This is stolen borrowed from a recent article in the Examiner of nearby Salt Lake. I just found it so hilarious that I needed to share it.
The 50 Best Author vs. Author Put Downs of All time
“With the single exception of Homer, there is no eminent writer, not even Sir Walter Scott, whom I can despise so entirely as I despise Shakespeare….” – George Bernard Shaw
“Every time I read [Jane Austen’s] ‘Pride and Prejudice,’ I want to dig her up and hit her over the skull with her own shin-bone.” – Mark Twain
“If it were thought that anything I wrote was influenced by Robert Frost, I would take that particular work of mine, shred it, and flush it down the toilet, hoping not to clog the pipes.” – James Dickey
“I can’t read ten pages of [John] Steinbeck without throwing up.” – James Gould Cozzens
1. Ernest Hemingway, according to Vladimir Nabokov (1972)
As to Hemingway, I read him for the first time in the early ‘forties, something about bells, balls and bulls, and loathed it.
2. Miguel Cervantes’ Don Quixote, according to Martin Amis (1986)
Reading Don Quixote can be compared to an indefinite visit from your most impossible senior relative, with all his pranks, dirty habits, unstoppable reminiscences, and terrible cronies. When the experience is over, and the old boy checks out at last (on page 846 — the prose wedged tight, with no breaks for dialogue), you will shed tears all right; not tears of relief or regret but tears of pride. You made it, despite all that ‘Don Quixote’ could do.
3. John Keats, according to Lord Byron (1820)
Here are Johnny Keats’s p@# a-bed poetry…There is such a trash of Keats and the like upon my tables, that I am ashamed to look at them.
4. Edgar Allan Poe, according to Henry James (1876)
An enthusiasm for Poe is the mark of a decidedly primitive stage of reflection.
5. John Updike, according to Gore Vidal (2008)

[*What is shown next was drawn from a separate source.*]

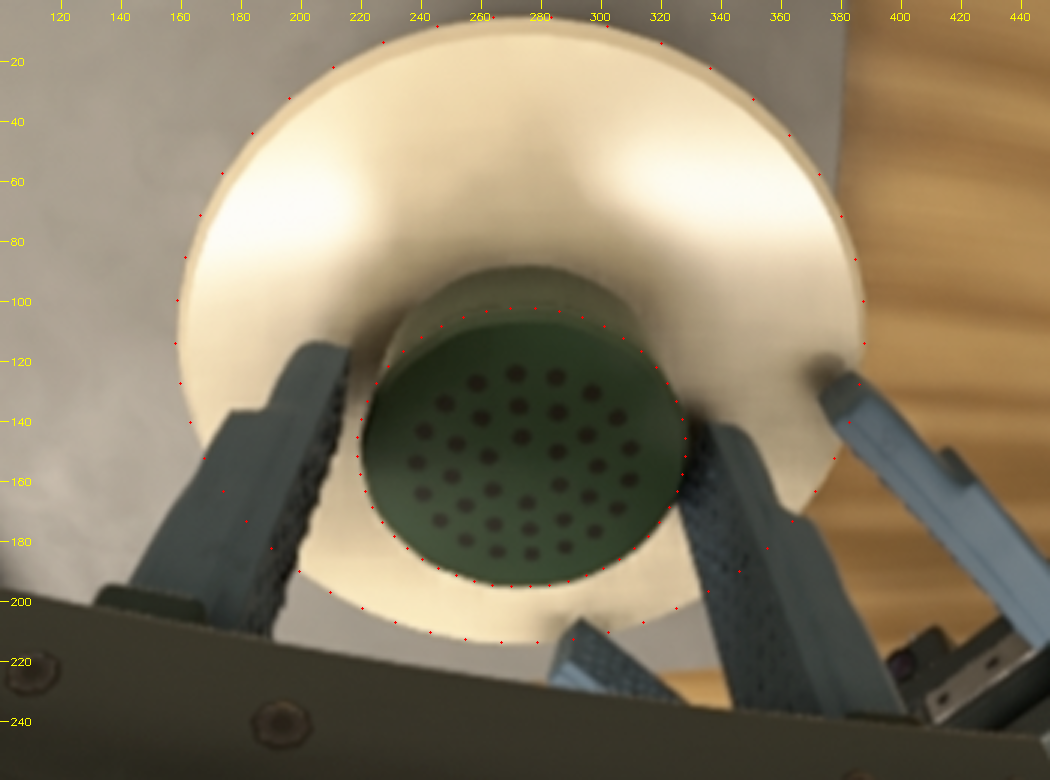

I can’t stand him. Nobody will think to ask because I’m supposedly jealous; but I out-sell him. I’m more popular than he is, and I don’t take him very seriously…oh, he comes on like the worker’s son, like a modern-day D.H. Lawrence, but he’s just another boring little middle-class boy hustling his way to the top if he can do it.
6. William Shakespeare’s A Midsummer Night’s Dream, according to Samuel Pepys (1662)
…we saw ‘Midsummer Night’s Dream,’ which I had never seen before, nor shall ever again, for it is the most insipid ridiculous play that ever I saw in my life.
7. Edward Bulwer-Lytton, according to Nathaniel Hawthorne (1851)
Bulwer nauseates me; he is the very pimple of the age’s humbug. There is no hope of the public, so long as he retains an admirer, a reader, or a publisher.
Read the whole thing if you want to…
As for me, I think there’s a valuable lesson to be learned here. And that is, “Hater’s hate. Losers lose. Winners usually win for a reason, and the truly classy only criticize the living.”